Williams lauds ‘honest’ Longford’s unrelenting work ethic

UNLESS you’re considered among Leinster’s big guns, provincial titles are hard to come in the east — just ask Louth.

But before the heartbreaking finale and the ructions that followed in the senior game, one of the province’s lesser lights got a chance to shine at Croke Park on Sunday as Longford claimed their second provincial minor title in a decade.

It was just their fourth title, coming eight years after Enda Williams ended a 64-year wait for success.

The scenes when referee Joe Curley blew the full time whistle were wonderful as the Longford players, mentors and fans celebrated an unlikely success.

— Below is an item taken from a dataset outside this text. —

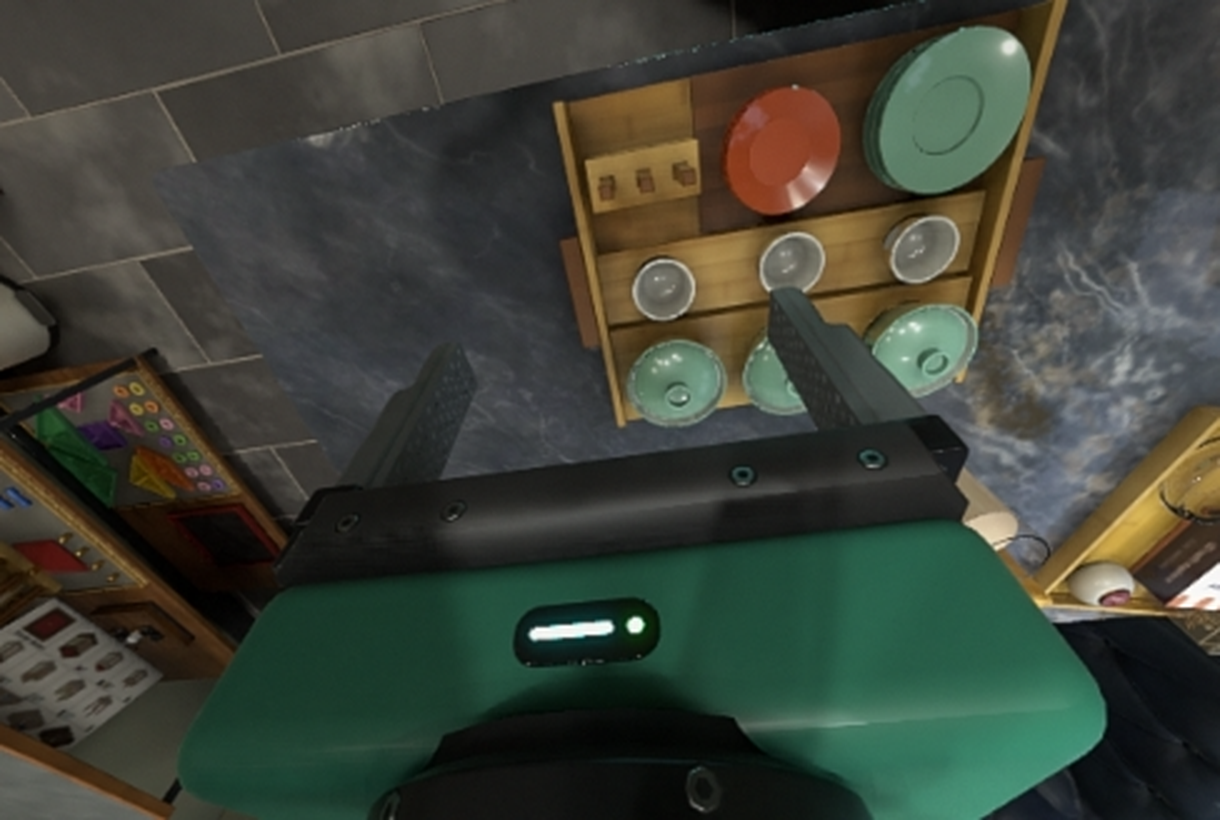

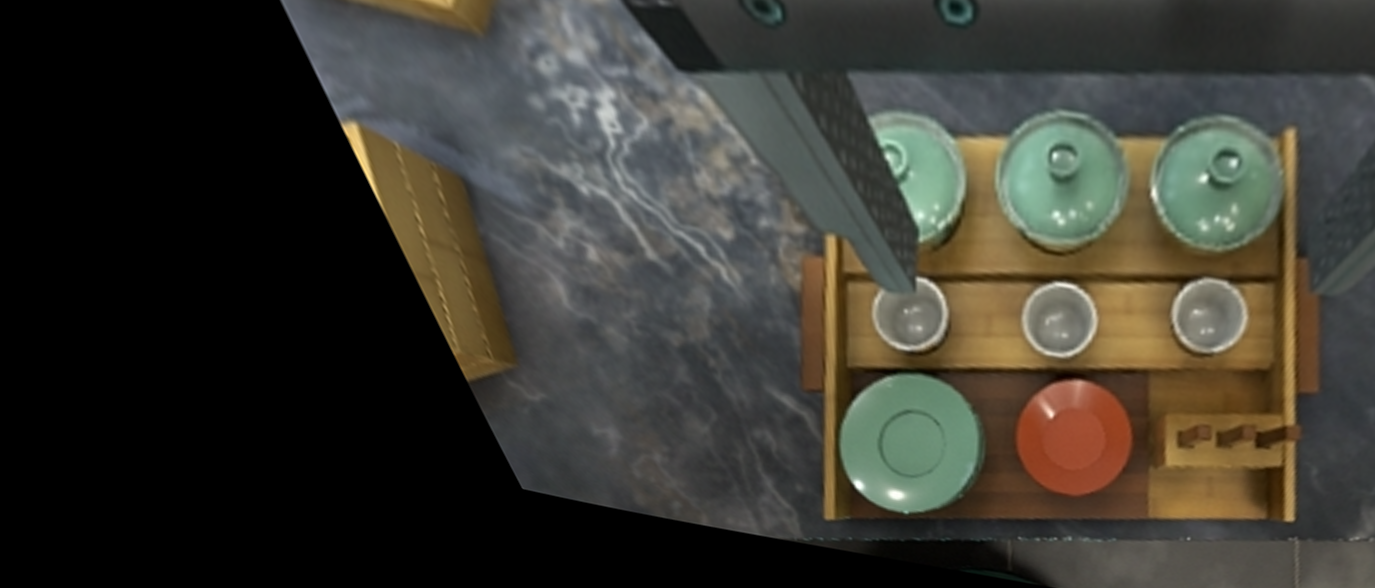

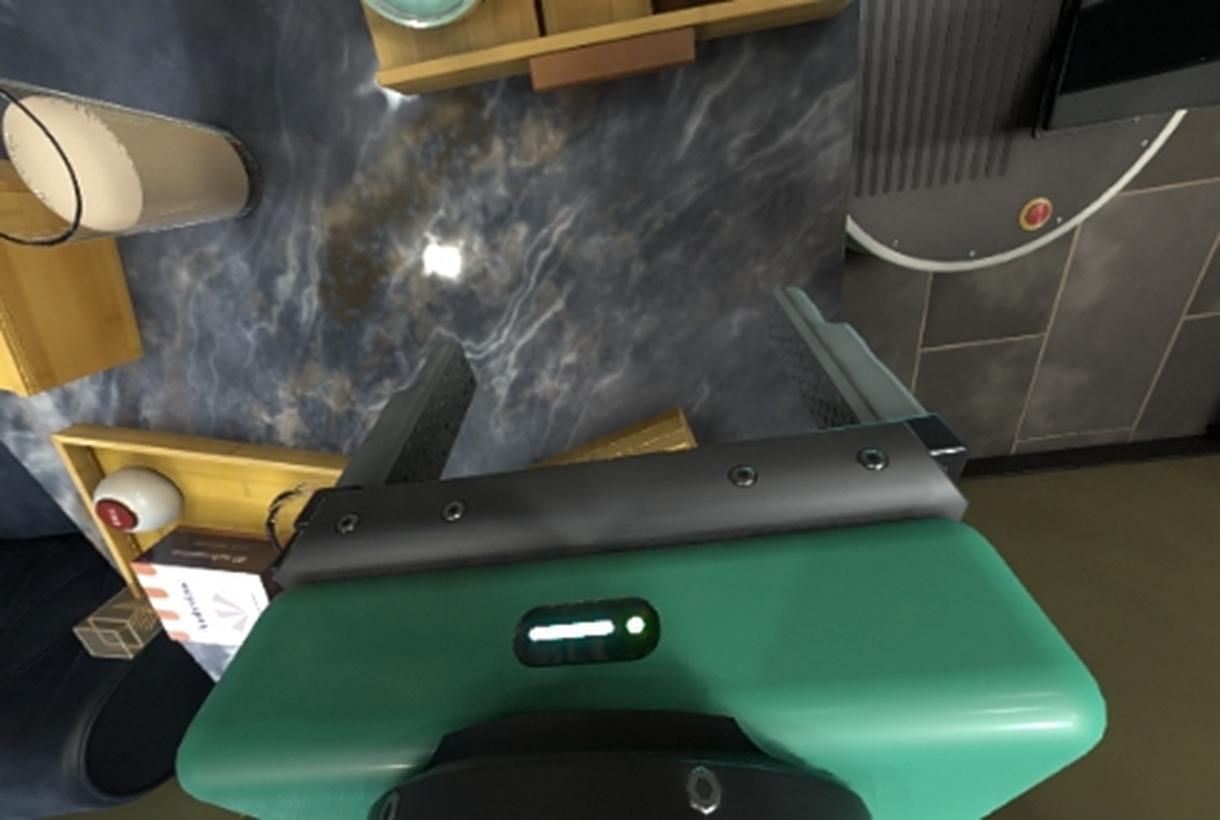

Before the final, that joy had looked improbable against an Offaly team who had beaten them by 22 points in the first round of the competition.

But Longford regrouped and reached the final, and led by captain Dylan Quinn and midfielders Diarmuid Cooney and Darren Gallagher, they grew in confidence to stun the Faithful and those taking their seats for the senior game.

A day after his senior championship had been ended in the rain in Newry, Williams was back in Croke Park in his role as mentor to this year’s minors.

“When we won it 2002 we had a lot of good individual footballers,” Williams explained.

“These boys all together would be a good, hardworking, honest people and they deserved what they got. After the Offaly game we just came together and regrouped and we knew that was just one of those days and that it wasn’t the real Longford minors.

“In 2002 we had won a trophy at U17, but this bunch of players hadn’t won anything that I’m aware of. When I started off with them at the start of the year I wasn’t particularly aware of what I was dealing with. But I knew straight away after doing a couple of sessions. They are a good, honest, quiet group of lads that were willing to work as hard as they could to get what they wanted.”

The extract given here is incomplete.